Bundes­kanz­ler Olaf Scholz und der franzö­si­sche Präsi­dent Emmanu­el Macron kündig­ten am Donners­tag bei einem Besuch in Kiew Unter­stüt­zung für den Wunsch der Ukrai­ne an, Beitritts­kan­di­dat zu werden. «Deutsch­land ist für eine positi­ve Entschei­dung zuguns­ten der Ukrai­ne», sagte Scholz.

Welche Länder streben noch in die Europäi­sche Union?
Bereits Beitritts­kan­di­da­ten sind neben der Türkei die Länder Albani­en, Nordma­ze­do­ni­en, Monte­ne­gro und Serbi­en. Hinzu kommen Bosni­en-Herze­go­wi­na und das Kosovo als sogenann­te poten­zi­el­le Kandi­da­ten. Kurz nach der Ukrai­ne hatten sich im März zudem auch Georgi­en und Moldau bewor­ben. Für diese beiden Länder will die EU-Kommis­si­on heute ebenfalls ihre Empfeh­lung vorle­gen.
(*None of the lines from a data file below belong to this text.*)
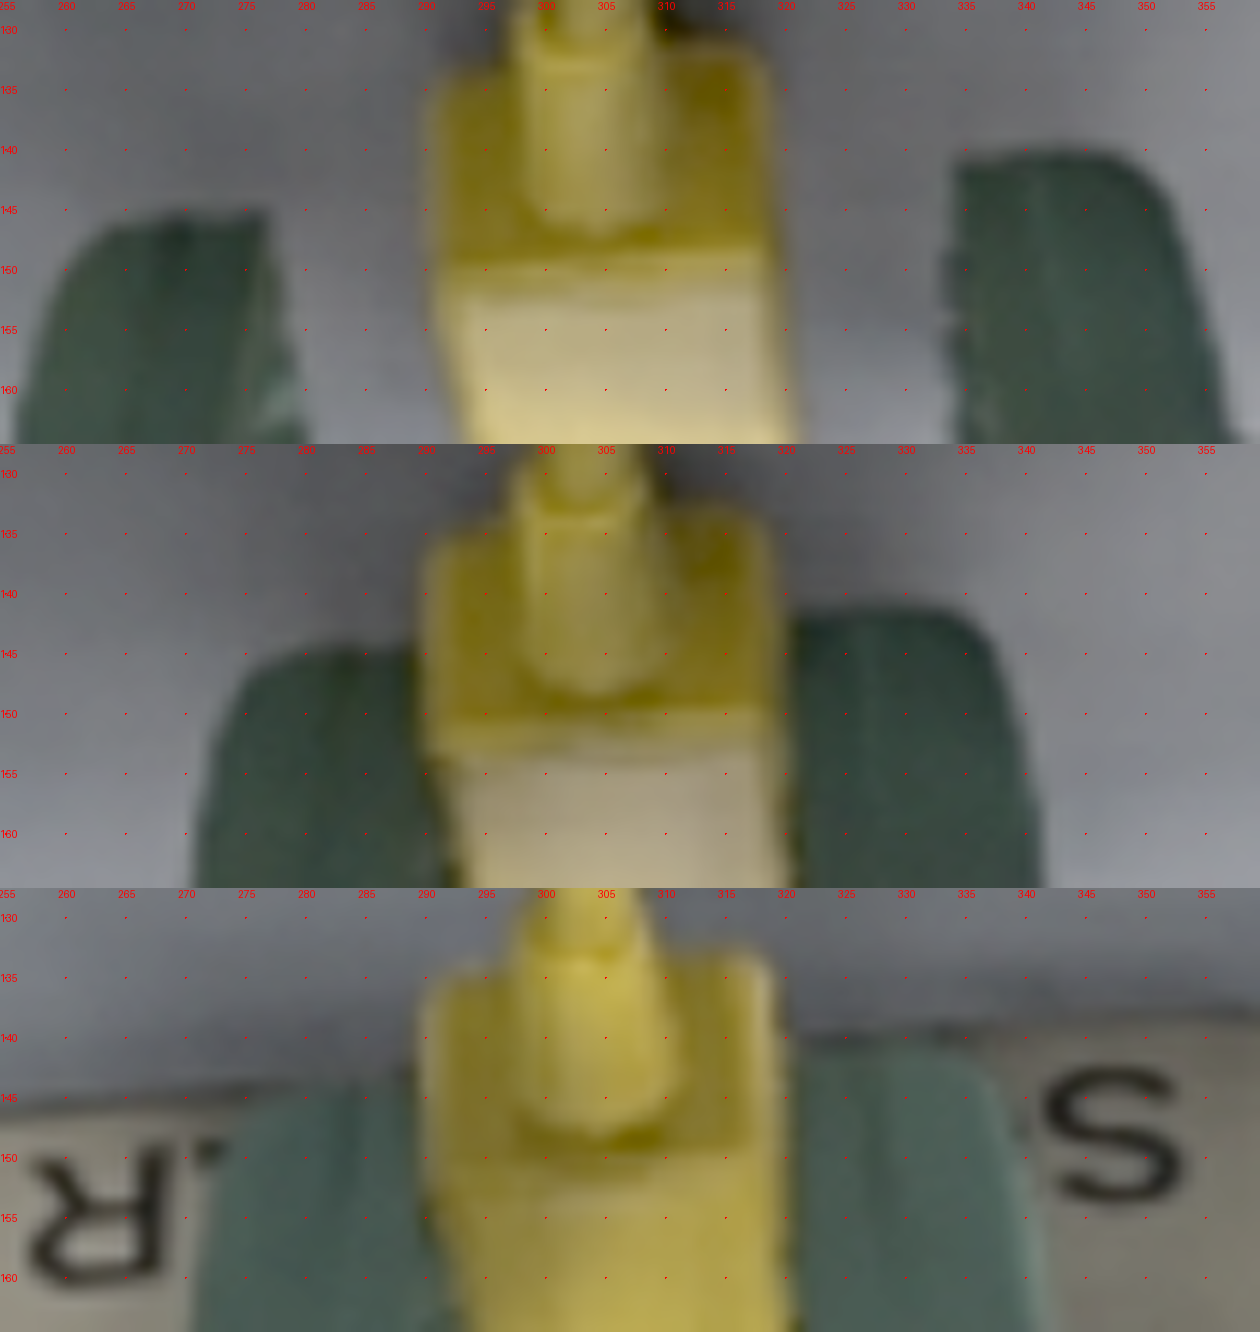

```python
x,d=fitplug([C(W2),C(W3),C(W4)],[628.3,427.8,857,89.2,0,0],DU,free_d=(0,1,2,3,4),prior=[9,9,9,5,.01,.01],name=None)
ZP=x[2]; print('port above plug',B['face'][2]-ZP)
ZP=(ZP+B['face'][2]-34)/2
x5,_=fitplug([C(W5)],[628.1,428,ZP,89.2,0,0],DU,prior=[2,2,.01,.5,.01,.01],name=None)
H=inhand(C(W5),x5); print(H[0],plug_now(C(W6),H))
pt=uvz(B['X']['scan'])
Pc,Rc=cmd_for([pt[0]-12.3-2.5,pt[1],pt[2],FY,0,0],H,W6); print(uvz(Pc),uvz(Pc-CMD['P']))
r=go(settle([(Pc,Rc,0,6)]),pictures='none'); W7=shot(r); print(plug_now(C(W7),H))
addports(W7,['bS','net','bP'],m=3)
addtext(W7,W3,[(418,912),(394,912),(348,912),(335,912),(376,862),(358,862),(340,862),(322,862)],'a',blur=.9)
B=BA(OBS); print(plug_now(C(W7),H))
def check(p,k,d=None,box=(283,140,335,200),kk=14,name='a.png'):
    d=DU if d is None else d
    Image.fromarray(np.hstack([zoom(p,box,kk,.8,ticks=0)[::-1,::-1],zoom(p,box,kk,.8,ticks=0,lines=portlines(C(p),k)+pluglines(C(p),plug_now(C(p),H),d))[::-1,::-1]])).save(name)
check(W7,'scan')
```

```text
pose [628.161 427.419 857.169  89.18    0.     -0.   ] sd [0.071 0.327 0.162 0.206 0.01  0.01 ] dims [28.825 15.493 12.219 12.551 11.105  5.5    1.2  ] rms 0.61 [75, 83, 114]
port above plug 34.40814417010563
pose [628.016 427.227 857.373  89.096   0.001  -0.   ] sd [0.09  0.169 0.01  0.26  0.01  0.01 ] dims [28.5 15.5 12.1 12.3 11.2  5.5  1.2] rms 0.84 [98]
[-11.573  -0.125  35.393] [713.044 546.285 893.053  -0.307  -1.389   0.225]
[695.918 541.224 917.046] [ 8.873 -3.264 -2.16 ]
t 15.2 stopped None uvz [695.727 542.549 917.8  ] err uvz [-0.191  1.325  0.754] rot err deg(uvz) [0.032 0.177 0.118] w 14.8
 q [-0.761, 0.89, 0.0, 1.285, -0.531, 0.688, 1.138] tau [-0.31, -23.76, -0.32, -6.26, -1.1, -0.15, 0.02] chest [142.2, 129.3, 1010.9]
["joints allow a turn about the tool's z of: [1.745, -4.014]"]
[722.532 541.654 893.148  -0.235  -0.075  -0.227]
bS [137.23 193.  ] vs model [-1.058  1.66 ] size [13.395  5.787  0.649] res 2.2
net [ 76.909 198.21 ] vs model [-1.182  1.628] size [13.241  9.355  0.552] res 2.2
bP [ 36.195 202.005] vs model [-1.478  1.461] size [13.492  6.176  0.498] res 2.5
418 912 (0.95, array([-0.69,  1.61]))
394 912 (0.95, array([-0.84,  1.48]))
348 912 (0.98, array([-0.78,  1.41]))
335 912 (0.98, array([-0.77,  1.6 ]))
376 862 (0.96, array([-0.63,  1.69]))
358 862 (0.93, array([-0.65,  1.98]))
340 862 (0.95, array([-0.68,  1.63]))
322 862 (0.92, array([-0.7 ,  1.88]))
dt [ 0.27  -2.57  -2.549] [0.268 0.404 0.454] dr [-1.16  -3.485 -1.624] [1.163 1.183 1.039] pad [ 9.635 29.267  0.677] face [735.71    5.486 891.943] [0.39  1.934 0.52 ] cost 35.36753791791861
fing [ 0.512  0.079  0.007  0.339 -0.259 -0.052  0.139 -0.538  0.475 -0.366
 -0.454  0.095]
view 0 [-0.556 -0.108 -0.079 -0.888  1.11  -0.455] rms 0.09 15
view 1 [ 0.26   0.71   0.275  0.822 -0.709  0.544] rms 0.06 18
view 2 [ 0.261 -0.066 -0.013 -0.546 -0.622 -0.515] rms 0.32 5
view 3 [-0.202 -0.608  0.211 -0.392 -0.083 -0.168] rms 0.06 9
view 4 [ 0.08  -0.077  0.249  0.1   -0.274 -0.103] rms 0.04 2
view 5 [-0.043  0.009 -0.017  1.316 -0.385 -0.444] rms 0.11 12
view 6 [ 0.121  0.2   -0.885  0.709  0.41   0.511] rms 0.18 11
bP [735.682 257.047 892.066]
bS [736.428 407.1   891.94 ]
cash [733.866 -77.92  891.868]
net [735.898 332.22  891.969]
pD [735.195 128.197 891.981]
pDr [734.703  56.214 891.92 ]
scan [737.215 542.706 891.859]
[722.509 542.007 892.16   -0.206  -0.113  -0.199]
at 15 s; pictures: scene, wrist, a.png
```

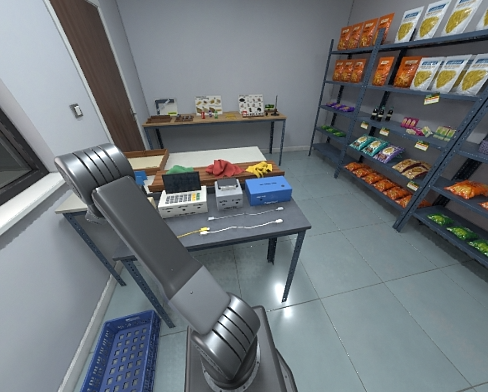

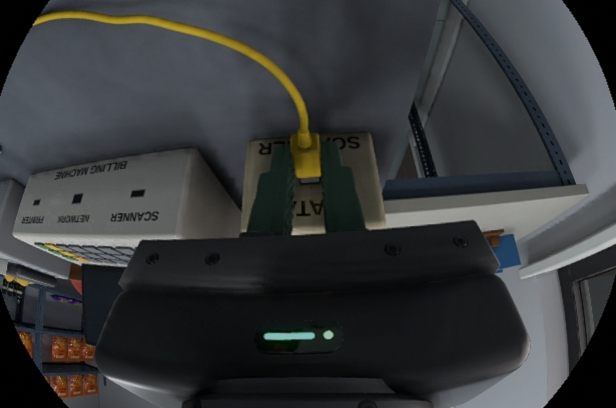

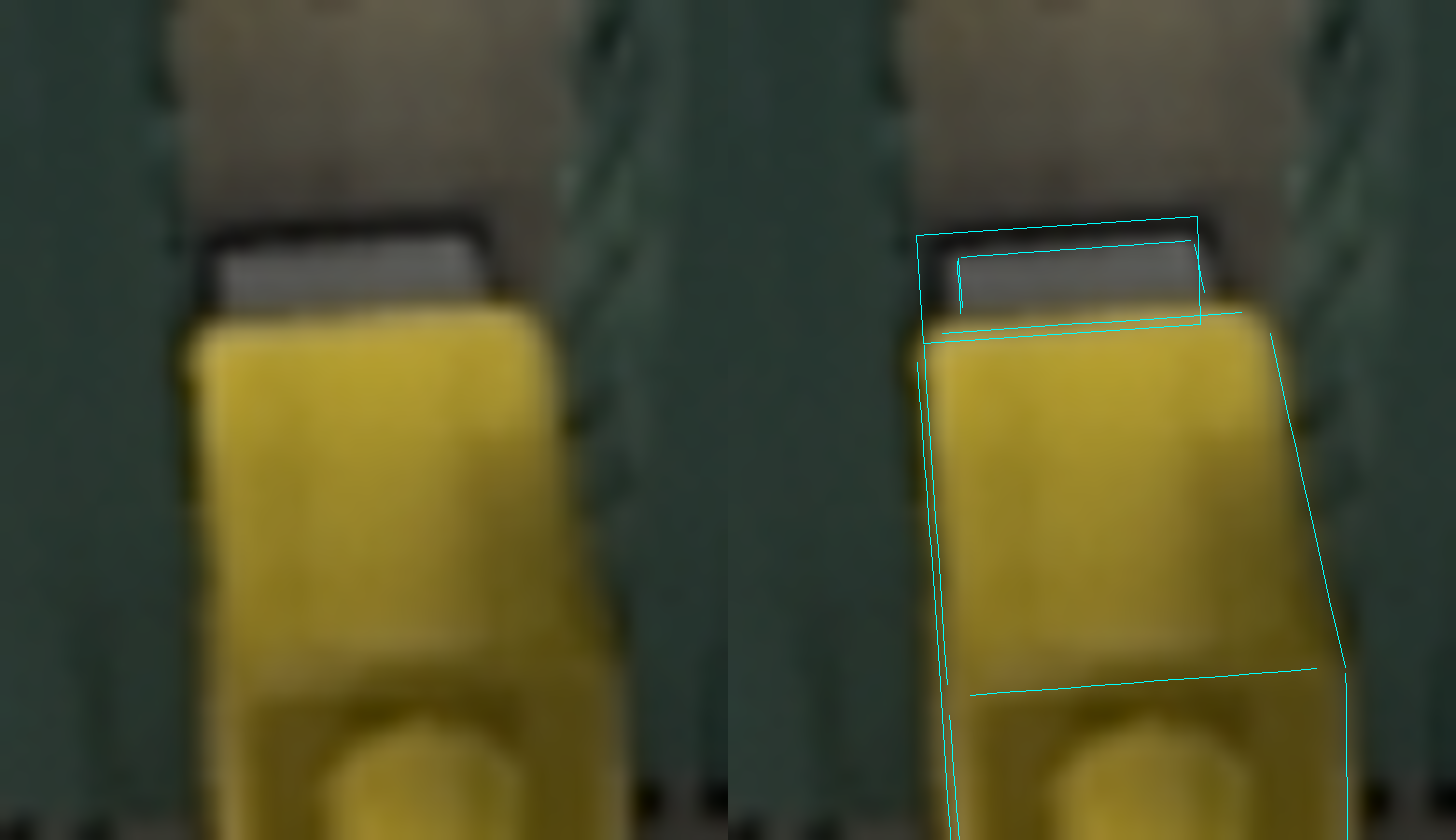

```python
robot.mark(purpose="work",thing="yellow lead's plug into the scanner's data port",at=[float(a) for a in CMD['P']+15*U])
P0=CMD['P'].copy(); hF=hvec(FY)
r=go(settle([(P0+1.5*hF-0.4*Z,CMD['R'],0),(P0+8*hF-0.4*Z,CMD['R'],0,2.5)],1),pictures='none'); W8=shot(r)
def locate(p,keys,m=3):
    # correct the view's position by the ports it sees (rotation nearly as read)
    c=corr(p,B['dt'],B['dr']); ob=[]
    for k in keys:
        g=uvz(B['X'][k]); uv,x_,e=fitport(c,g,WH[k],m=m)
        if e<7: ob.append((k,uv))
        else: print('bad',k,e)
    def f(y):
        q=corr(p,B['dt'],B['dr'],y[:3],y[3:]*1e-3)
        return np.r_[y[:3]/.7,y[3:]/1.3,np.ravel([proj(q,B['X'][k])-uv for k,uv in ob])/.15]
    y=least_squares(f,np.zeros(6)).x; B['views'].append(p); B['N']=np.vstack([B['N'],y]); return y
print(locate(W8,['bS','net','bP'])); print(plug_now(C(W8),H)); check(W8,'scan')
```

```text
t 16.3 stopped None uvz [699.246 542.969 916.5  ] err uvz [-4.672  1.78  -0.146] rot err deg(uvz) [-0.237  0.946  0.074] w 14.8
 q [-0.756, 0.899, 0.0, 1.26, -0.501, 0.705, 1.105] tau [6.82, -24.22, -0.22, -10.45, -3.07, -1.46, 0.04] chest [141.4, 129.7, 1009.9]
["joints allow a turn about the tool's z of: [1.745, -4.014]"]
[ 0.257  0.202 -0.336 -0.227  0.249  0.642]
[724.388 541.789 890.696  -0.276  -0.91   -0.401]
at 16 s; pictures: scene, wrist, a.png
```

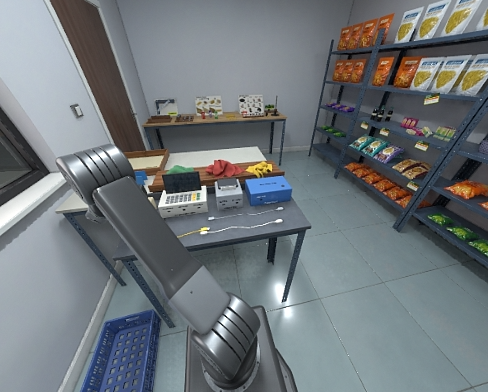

Moldau dürfte dabei ähnlich gut wegkom­men wie die Ukrai­ne. Georgi­en muss hinge­gen damit rechnen, dass es den Kandi­da­ten-Status erst nach der Erfül­lung von Aufla­gen bekommt.

Welche Bedeu­tung hat der Kandi­da­ten-Status für die Ukraine?
Eine mögli­che Annähe­rung an die EU hat für das Land im Krieg mittler­wei­le überra­gen­de Bedeu­tung gewon­nen. Präsi­dent Wolodym­yr Selen­skyj erklärt dies immer wieder zu einer histo­ri­schen Frage. Zugleich betont er, dass die Ukrai­ne gegen Russland auch die EU und deren Werte vertei­di­ge. Die kalte Schul­ter der EU wäre wohl auch für die Moral der kämpfen­den Ukrai­ner ein herber Rückschlag — und ein Glücks­fall für Russlands Präsi­den­ten Wladi­mir Putin.